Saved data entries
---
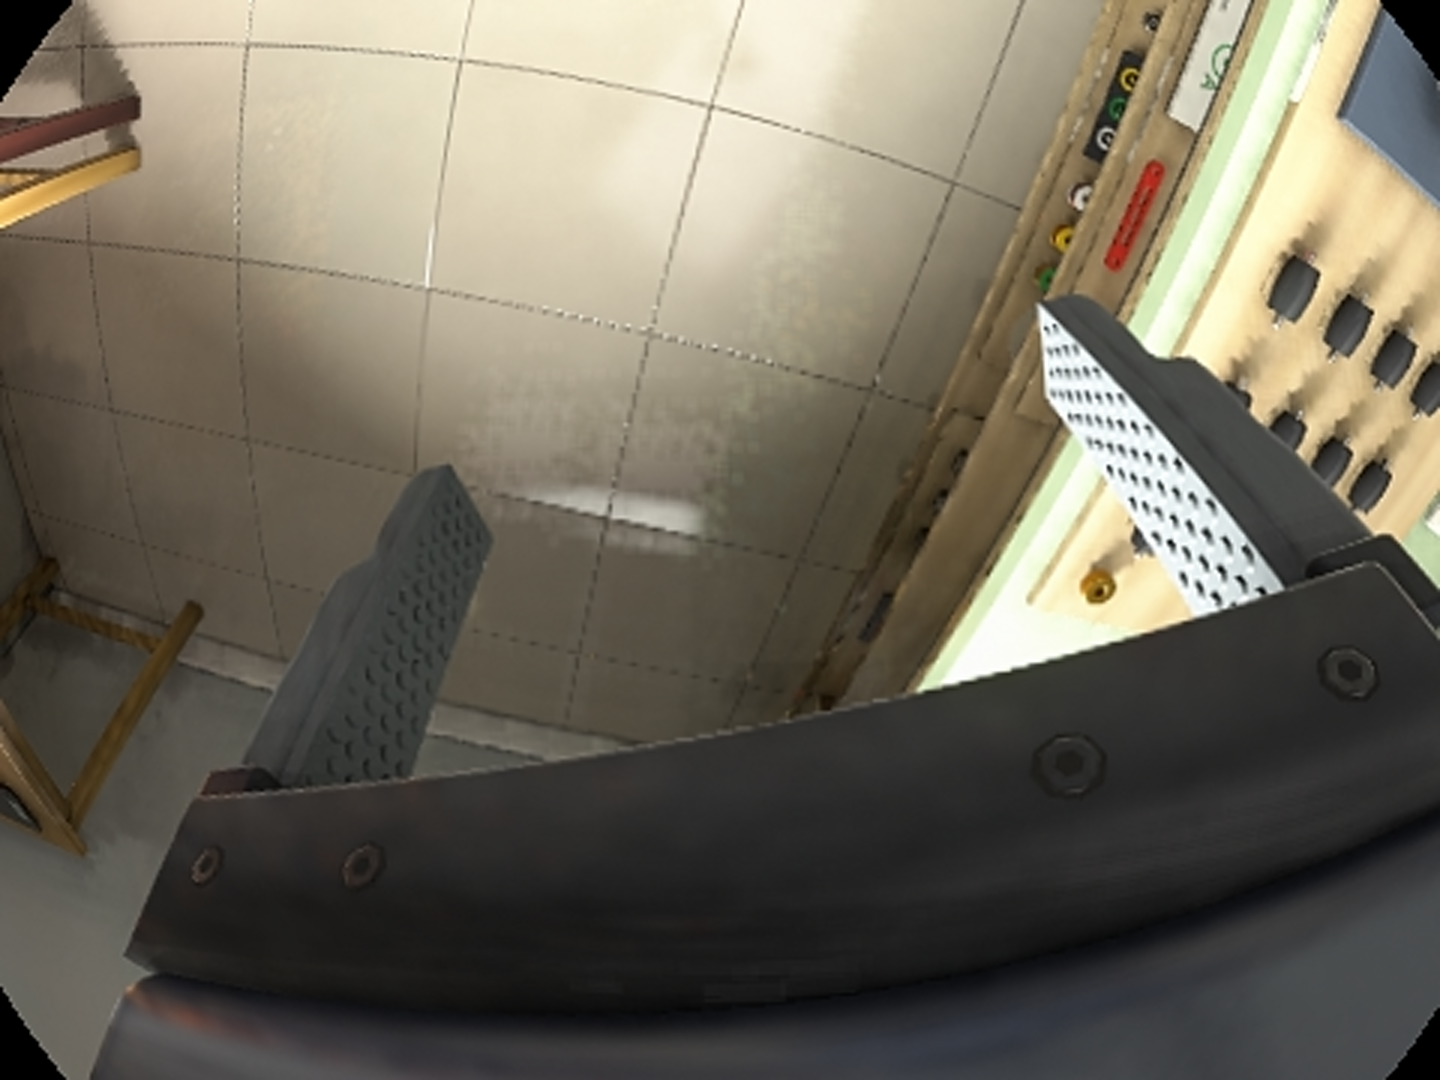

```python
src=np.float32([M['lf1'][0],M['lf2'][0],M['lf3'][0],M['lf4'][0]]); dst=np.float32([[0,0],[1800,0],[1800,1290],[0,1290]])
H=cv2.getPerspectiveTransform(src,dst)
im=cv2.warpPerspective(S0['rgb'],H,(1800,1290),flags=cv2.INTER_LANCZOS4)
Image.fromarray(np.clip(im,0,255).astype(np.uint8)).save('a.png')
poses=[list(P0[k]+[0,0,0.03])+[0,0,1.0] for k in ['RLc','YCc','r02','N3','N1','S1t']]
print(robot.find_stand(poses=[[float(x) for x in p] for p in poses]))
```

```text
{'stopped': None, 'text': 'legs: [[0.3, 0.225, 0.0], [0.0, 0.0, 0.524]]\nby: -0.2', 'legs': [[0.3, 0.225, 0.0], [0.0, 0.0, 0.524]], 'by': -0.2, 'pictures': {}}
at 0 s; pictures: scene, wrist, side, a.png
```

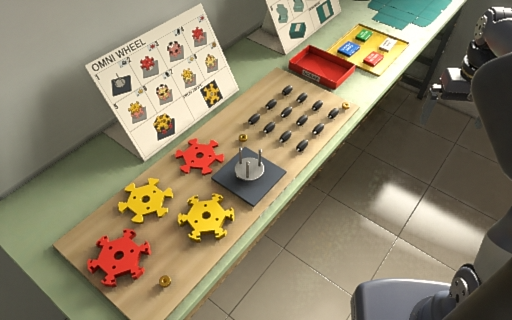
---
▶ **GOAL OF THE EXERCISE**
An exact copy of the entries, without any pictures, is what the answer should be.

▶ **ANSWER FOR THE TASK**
```python
src=np.float32([M['lf1'][0],M['lf2'][0],M['lf3'][0],M['lf4'][0]]); dst=np.float32([[0,0],[1800,0],[1800,1290],[0,1290]])
H=cv2.getPerspectiveTransform(src,dst)
im=cv2.warpPerspective(S0['rgb'],H,(1800,1290),flags=cv2.INTER_LANCZOS4)
Image.fromarray(np.clip(im,0,255).astype(np.uint8)).save('a.png')
poses=[list(P0[k]+[0,0,0.03])+[0,0,1.0] for k in ['RLc','YCc','r02','N3','N1','S1t']]
print(robot.find_stand(poses=[[float(x) for x in p] for p in poses]))
```

```text
{'stopped': None, 'text': 'legs: [[0.3, 0.225, 0.0], [0.0, 0.0, 0.524]]\nby: -0.2', 'legs': [[0.3, 0.225, 0.0], [0.0, 0.0, 0.524]], 'by': -0.2, 'pictures': {}}
at 0 s; pictures: scene, wrist, side, a.png
```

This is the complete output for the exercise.